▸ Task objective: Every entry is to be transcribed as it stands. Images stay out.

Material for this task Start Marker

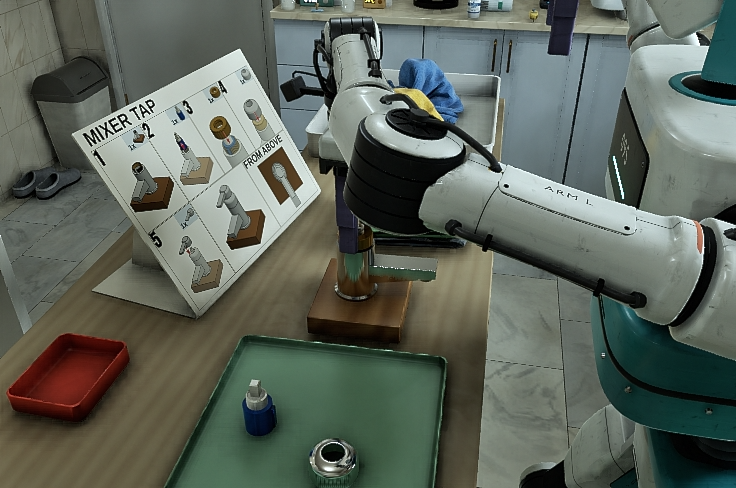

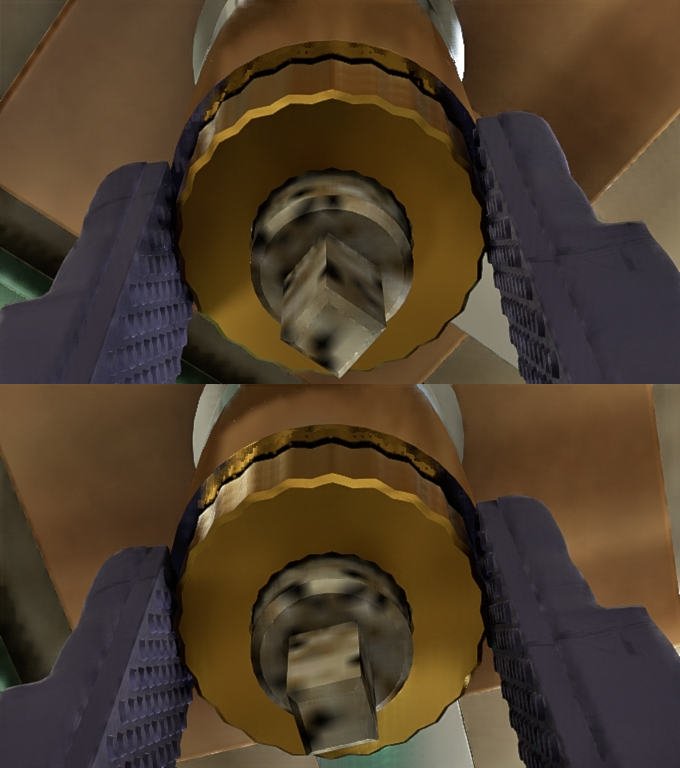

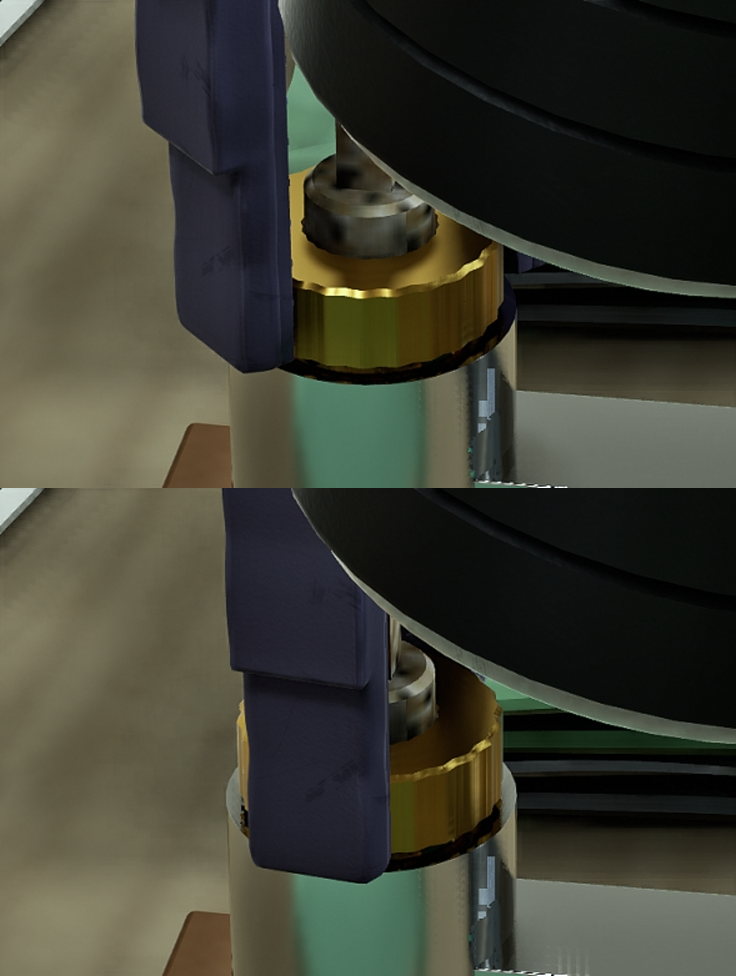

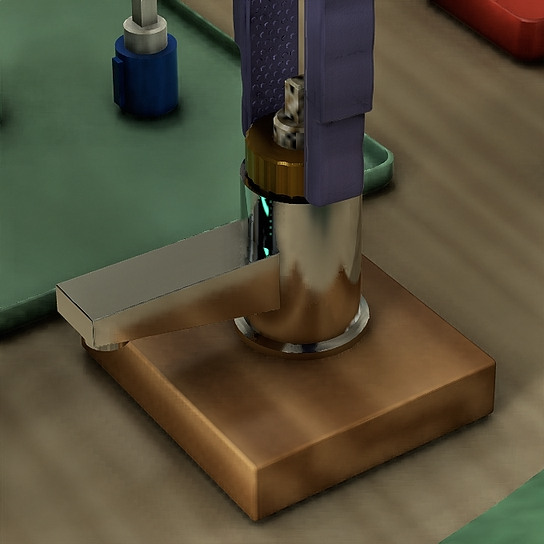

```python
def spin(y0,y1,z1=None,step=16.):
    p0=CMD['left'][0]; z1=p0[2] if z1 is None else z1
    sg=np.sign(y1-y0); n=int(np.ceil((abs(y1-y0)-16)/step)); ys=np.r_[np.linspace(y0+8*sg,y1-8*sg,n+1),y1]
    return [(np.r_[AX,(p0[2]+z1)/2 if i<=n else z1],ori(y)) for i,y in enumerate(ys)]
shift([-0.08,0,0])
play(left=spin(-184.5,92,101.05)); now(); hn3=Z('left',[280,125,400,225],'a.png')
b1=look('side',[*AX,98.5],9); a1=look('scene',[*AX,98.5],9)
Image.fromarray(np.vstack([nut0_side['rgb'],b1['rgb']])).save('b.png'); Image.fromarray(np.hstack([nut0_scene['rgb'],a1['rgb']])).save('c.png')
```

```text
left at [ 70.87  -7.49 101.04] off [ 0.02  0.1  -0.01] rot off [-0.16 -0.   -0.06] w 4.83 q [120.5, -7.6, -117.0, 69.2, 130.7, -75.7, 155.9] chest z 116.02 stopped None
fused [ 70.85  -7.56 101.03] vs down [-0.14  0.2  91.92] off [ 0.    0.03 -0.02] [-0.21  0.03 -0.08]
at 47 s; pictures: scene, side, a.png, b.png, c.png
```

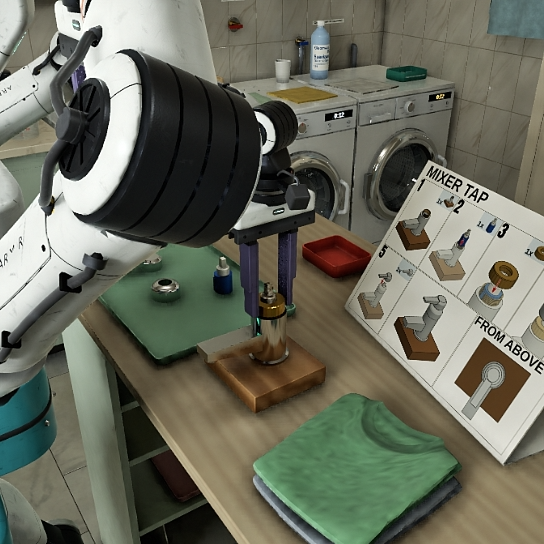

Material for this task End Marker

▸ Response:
```python
def spin(y0,y1,z1=None,step=16.):
    p0=CMD['left'][0]; z1=p0[2] if z1 is None else z1
    sg=np.sign(y1-y0); n=int(np.ceil((abs(y1-y0)-16)/step)); ys=np.r_[np.linspace(y0+8*sg,y1-8*sg,n+1),y1]
    return [(np.r_[AX,(p0[2]+z1)/2 if i<=n else z1],ori(y)) for i,y in enumerate(ys)]
shift([-0.08,0,0])
play(left=spin(-184.5,92,101.05)); now(); hn3=Z('left',[280,125,400,225],'a.png')
b1=look('side',[*AX,98.5],9); a1=look('scene',[*AX,98.5],9)
Image.fromarray(np.vstack([nut0_side['rgb'],b1['rgb']])).save('b.png'); Image.fromarray(np.hstack([nut0_scene['rgb'],a1['rgb']])).save('c.png')
```

```text
left at [ 70.87  -7.49 101.04] off [ 0.02  0.1  -0.01] rot off [-0.16 -0.   -0.06] w 4.83 q [120.5, -7.6, -117.0, 69.2, 130.7, -75.7, 155.9] chest z 116.02 stopped None
fused [ 70.85  -7.56 101.03] vs down [-0.14  0.2  91.92] off [ 0.    0.03 -0.02] [-0.21  0.03 -0.08]
at 47 s; pictures: scene, side, a.png, b.png, c.png
```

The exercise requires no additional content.